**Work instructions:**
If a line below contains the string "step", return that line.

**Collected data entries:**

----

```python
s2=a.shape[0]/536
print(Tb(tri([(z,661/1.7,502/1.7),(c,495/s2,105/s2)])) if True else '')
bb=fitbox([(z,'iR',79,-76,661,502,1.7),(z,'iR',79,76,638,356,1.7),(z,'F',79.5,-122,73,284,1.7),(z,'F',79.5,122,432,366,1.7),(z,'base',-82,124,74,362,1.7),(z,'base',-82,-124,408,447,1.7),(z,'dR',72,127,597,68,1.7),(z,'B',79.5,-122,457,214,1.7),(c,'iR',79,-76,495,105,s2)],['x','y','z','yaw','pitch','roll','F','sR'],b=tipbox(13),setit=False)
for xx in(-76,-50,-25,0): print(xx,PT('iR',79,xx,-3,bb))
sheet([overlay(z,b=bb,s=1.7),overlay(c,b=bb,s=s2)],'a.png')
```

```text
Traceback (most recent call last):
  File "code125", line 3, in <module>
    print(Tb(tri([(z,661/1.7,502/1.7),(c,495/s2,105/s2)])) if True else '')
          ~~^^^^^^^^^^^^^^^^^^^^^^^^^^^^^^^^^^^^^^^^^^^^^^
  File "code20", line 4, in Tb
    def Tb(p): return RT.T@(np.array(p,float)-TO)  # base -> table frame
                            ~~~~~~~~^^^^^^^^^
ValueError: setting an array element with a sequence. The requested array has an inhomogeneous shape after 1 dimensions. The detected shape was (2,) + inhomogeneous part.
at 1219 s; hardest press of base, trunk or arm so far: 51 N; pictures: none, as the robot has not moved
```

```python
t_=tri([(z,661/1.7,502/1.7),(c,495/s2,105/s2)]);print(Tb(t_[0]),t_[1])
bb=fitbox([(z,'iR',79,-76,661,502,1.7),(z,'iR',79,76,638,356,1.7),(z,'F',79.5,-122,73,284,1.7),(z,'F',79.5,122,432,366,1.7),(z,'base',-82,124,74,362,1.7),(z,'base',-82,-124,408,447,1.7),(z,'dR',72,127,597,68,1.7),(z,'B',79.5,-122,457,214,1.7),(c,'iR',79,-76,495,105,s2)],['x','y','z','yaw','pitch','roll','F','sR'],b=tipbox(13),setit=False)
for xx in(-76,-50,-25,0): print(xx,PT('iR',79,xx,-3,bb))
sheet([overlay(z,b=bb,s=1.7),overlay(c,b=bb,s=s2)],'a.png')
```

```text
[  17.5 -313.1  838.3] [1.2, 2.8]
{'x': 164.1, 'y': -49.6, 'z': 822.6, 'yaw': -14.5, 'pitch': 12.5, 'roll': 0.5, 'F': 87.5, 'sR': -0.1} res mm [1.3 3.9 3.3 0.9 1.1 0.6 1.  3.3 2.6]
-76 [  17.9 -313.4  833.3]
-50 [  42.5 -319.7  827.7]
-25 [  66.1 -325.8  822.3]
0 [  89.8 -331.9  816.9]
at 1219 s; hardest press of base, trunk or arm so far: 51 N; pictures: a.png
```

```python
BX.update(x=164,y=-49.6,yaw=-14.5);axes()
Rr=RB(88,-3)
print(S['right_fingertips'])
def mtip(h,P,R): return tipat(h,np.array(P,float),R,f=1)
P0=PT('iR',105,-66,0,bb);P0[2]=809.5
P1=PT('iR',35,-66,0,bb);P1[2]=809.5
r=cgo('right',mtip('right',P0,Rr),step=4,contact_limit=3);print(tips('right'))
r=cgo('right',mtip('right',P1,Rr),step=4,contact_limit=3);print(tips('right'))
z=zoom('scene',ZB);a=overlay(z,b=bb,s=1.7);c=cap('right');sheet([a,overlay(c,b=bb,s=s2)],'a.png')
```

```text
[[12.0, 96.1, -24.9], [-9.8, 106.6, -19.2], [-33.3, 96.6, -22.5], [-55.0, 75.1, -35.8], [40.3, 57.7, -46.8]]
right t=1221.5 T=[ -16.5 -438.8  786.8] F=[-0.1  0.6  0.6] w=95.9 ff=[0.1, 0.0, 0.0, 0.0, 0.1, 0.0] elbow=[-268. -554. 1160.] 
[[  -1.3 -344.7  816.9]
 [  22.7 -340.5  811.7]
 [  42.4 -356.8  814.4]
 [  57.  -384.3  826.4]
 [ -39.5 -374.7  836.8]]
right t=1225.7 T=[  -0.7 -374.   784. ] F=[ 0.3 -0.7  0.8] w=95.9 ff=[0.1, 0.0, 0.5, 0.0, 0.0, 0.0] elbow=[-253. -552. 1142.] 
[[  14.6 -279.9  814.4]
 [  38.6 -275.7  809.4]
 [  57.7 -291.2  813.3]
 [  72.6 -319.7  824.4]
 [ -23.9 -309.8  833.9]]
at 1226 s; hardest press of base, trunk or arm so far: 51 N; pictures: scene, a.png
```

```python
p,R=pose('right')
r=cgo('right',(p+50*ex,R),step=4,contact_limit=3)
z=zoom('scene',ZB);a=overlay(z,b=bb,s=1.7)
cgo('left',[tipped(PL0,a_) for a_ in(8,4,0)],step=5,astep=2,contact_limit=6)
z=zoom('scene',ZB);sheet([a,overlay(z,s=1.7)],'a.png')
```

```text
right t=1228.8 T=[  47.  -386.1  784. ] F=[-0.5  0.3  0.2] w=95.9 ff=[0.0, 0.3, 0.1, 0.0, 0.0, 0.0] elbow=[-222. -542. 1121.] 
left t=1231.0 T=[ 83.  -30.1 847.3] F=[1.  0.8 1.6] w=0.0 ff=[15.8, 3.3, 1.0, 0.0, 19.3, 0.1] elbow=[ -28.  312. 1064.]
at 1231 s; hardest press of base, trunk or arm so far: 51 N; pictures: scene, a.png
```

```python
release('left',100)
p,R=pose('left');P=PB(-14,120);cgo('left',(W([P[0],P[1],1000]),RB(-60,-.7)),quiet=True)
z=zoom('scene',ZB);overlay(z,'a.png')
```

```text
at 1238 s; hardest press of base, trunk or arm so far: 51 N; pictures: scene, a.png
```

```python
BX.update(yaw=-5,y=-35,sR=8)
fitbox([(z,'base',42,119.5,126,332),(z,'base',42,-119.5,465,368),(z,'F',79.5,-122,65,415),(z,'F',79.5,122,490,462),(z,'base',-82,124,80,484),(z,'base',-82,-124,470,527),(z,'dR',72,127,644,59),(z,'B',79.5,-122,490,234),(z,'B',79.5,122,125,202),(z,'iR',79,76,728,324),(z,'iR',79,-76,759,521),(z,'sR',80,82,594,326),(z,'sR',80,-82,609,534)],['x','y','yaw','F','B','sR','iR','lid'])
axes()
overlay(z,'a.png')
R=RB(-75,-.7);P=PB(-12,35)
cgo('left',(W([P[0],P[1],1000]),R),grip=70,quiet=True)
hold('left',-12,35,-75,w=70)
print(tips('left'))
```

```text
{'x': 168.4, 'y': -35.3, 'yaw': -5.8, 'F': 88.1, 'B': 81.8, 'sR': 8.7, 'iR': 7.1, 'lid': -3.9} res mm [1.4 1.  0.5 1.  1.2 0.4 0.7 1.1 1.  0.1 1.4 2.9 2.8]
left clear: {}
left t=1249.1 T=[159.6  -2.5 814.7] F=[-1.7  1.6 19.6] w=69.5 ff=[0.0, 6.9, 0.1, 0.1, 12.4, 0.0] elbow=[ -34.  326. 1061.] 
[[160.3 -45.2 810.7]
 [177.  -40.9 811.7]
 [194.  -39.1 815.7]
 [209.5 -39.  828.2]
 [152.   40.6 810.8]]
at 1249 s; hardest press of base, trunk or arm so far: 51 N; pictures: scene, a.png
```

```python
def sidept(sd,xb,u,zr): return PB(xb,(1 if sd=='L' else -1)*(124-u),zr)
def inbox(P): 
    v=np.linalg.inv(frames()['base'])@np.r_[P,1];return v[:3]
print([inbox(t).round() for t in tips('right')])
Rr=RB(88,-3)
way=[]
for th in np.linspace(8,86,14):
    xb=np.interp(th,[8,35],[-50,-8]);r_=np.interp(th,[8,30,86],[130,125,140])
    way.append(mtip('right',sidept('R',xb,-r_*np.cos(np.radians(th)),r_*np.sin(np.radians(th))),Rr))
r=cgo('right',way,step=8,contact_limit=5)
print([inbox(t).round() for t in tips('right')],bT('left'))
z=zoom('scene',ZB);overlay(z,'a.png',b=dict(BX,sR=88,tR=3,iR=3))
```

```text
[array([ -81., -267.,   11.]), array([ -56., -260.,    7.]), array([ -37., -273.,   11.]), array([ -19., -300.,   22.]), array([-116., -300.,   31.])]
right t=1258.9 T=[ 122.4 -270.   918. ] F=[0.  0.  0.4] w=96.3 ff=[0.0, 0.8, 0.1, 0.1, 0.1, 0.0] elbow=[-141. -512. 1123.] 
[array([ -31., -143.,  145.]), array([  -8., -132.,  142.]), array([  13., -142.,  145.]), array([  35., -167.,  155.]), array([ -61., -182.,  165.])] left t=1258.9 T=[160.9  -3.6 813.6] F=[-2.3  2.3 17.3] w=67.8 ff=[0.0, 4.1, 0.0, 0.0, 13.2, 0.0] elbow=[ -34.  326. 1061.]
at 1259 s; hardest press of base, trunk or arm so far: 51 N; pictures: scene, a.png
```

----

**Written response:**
r=cgo('right',mtip('right',P0,Rr),step=4,contact_limit=3);print(tips('right'))
r=cgo('right',mtip('right',P1,Rr),step=4,contact_limit=3);print(tips('right'))
r=cgo('right',(p+50*ex,R),step=4,contact_limit=3)
cgo('left',[tipped(PL0,a_) for a_ in(8,4,0)],step=5,astep=2,contact_limit=6)
r=cgo('right',way,step=8,contact_limit=5)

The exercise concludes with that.